Cucumber. Now here’s a vegetable that knows how to give and give and give for very little in return.
Each spring, I plant a cucumber vine because there’s nothing as potent as a fresh, cooling, absolutely refreshing slice of cucumber to beat the humid summer blues we endure in D.C. Each year, it rewards me with armfuls of cucumber despite my confirmed lack of gardening skills (Desi will swear to it) and my absolute reluctance to water anything that grows in the ground (isn’t it a job for the rain?).

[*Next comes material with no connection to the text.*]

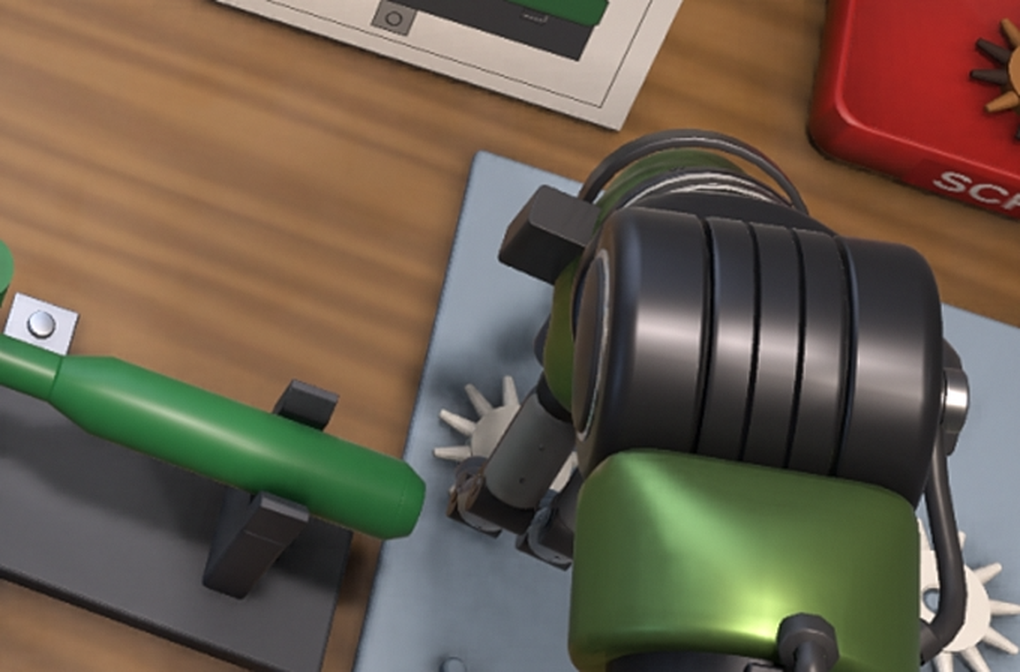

Jay, on the other hand, is fascinated with gardening and watching things grow. He also loves cucumbers and last Sunday he spent an hour getting every weed out of the garden patch after I planted a horror story in his gullible little head about how the weeds were going to smother the cucumbers and stop them from growing (now is that smart parenting, or what!). Every time he sees a cucumber that has grown big enough to actually look like one, he starts hounding me on whether he can pick it and eat it. He’d happily eat cucumbers for breakfast, lunch and dinner, that one.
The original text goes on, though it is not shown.